Si la gente vulgar es tan cauta, natural será que los reyes y jefes lo sean mucho más. Los jefes de las islas Sandwich iban acompañados de un sirviente de confianza que llevaba una escupidera portátil y lo depositado en ella se enterraba cuidadosamente todas las mañanas para ponerlo fuera del alcance de los hechiceros. En la Costa de los Esclavos, y por la misma razón, siempre que un rey o jefe expectoraba, se recogía el esputo con sumo cuidado y se ocultaba o enterraba. Las mismas pre­cauciones, y por la misma razón, se toman con los escupitajos del jefe de-Tabali en la Nigeria meridional.

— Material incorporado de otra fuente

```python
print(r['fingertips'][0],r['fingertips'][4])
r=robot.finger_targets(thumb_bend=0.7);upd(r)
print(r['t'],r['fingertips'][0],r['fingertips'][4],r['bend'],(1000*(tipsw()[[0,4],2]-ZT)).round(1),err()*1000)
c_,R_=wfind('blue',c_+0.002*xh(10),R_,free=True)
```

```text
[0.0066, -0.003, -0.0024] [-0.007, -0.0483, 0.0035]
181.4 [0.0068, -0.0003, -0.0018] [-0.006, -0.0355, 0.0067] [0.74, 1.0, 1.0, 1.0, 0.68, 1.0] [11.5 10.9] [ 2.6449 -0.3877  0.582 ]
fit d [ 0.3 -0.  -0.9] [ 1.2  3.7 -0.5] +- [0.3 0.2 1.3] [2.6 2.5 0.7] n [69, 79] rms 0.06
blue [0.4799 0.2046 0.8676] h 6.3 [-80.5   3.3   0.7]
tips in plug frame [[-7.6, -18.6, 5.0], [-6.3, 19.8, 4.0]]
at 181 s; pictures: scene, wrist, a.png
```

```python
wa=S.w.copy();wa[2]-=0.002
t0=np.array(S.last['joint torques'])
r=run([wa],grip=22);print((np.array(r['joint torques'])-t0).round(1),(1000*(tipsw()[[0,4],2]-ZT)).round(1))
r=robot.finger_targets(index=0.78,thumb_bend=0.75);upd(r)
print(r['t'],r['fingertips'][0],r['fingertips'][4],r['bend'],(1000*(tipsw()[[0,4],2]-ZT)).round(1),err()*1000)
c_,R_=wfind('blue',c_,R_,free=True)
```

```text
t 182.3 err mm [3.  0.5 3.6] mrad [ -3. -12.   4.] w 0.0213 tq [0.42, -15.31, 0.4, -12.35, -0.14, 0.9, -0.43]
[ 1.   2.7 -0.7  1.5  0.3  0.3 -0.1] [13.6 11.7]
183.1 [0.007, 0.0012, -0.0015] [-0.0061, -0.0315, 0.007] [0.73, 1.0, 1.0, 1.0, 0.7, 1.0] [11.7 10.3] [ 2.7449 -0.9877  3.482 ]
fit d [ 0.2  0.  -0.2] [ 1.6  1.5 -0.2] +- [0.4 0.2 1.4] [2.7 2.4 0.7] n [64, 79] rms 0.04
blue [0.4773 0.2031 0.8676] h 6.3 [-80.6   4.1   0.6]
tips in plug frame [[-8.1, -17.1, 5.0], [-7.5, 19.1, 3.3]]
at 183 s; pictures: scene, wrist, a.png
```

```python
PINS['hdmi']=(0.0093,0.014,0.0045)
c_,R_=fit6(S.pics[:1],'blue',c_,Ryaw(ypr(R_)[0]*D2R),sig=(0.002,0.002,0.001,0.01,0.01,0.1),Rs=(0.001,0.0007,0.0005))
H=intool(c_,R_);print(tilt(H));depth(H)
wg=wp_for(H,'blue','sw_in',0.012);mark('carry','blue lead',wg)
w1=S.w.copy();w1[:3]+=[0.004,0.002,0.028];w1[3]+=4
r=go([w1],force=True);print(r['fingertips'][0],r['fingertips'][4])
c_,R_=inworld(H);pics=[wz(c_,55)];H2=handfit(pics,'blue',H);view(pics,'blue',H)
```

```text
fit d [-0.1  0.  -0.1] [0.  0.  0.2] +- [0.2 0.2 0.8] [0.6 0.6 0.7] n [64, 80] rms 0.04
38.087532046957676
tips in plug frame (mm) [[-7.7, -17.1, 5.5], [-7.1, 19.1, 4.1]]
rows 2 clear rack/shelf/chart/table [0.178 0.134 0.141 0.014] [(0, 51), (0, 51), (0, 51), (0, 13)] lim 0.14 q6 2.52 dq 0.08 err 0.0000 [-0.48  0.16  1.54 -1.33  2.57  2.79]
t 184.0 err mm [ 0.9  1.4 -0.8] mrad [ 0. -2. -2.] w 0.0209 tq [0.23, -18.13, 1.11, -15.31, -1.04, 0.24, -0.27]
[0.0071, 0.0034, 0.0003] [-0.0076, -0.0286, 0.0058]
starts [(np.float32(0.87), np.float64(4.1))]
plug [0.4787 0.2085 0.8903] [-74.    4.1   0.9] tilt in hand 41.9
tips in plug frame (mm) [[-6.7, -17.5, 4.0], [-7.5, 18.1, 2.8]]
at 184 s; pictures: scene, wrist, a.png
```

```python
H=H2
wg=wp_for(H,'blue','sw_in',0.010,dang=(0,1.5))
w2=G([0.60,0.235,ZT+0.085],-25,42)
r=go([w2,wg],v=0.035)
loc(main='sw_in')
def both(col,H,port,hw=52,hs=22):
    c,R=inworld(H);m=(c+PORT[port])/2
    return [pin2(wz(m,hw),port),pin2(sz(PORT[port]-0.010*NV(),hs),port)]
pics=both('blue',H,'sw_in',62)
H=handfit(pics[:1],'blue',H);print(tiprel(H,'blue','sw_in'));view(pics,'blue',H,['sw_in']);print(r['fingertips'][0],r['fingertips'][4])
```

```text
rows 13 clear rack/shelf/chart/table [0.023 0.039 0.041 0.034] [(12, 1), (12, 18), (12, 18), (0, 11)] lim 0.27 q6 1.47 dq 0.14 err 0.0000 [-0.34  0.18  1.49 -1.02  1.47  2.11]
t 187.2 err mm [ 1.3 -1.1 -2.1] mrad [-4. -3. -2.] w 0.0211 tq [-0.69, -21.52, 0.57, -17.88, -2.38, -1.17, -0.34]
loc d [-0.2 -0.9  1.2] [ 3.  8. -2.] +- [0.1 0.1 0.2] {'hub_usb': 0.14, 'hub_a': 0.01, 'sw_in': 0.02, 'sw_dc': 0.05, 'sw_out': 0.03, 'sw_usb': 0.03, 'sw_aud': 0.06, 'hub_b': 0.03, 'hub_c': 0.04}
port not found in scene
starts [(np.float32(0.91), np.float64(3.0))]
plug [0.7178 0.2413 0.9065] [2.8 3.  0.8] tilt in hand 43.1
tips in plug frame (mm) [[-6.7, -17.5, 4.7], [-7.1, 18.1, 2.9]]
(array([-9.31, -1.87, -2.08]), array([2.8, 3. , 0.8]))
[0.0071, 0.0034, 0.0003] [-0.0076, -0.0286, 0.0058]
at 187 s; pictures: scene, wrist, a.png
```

El uso mágico que puede hacerse de la saliva la señala, igual que a la sangre y a las recortaduras de las uñas, como una base material apropiada para un convenio, puesto que cambiando su saliva las partes concertantes se dan así el uno al otro garantía de su buena fe. Si des­pués alguno de ellos reniega del contrato, el otro puede castigar su perfi­dia por un tratamiento mágico de la saliva del perjuro, que tiene bajo su custodia. Así, cuando los wajagga del África oriental desean hacer un trato, las dos partes contratantes se sentarán con un tazón de leche o de cerveza entre ellos y después de recitar un conjuro sobre la bebida, cada uno sucesivamente tomará una bocanada de la leche o cerveza y se la introducirá al otro en la boca. En los casos urgentes, cuando no hay tiempo para gastarlo en ceremonias, sencillamente se escupirán a turno el uno al otro dentro de la boca, lo cual sella el convenio a las mil maravillas.